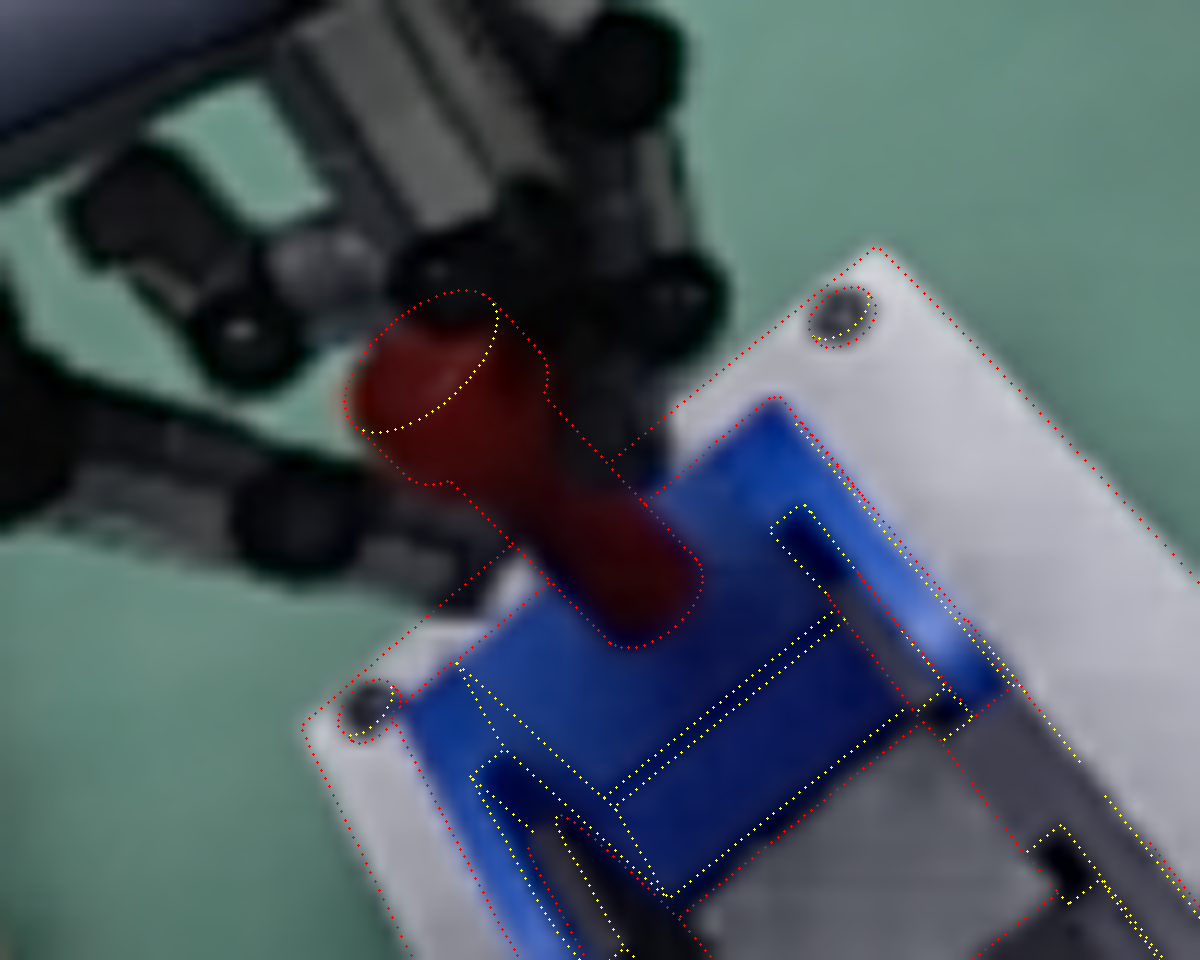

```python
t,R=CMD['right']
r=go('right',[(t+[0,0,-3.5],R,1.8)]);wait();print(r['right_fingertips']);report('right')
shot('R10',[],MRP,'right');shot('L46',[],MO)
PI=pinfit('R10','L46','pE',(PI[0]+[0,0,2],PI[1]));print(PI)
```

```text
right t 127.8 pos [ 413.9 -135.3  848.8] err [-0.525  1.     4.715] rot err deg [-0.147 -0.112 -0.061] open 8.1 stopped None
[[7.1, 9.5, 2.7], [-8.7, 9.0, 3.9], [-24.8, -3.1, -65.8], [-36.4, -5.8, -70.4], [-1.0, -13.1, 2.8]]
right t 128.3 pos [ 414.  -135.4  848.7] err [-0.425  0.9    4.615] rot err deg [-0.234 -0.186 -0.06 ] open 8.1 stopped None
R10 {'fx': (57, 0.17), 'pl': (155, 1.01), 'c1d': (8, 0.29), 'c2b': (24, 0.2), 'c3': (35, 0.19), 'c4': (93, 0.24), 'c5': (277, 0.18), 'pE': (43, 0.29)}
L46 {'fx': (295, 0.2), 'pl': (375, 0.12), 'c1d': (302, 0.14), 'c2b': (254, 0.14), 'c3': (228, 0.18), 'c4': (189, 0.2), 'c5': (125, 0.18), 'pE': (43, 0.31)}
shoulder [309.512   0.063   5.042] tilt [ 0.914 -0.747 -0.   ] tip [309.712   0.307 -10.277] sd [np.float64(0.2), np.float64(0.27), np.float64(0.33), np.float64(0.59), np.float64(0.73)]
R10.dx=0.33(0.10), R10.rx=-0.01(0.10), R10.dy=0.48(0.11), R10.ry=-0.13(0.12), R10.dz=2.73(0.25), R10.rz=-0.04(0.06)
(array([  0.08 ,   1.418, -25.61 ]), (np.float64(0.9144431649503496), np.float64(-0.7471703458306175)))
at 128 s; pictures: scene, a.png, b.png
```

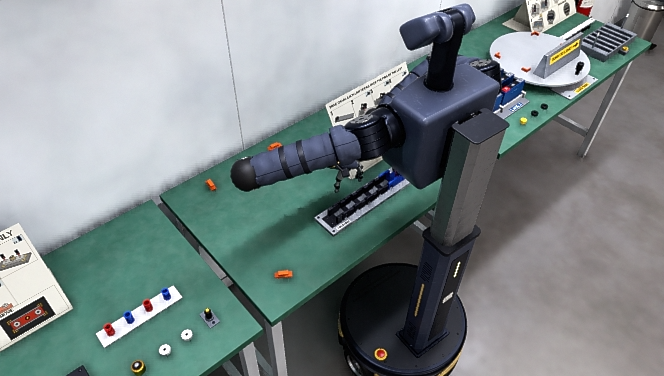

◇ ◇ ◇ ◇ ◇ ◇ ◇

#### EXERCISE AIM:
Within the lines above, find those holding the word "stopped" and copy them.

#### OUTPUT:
right t 127.8 pos [ 413.9 -135.3  848.8] err [-0.525  1.     4.715] rot err deg [-0.147 -0.112 -0.061] open 8.1 stopped None
right t 128.3 pos [ 414.  -135.4  848.7] err [-0.425  0.9    4.615] rot err deg [-0.234 -0.186 -0.06 ] open 8.1 stopped None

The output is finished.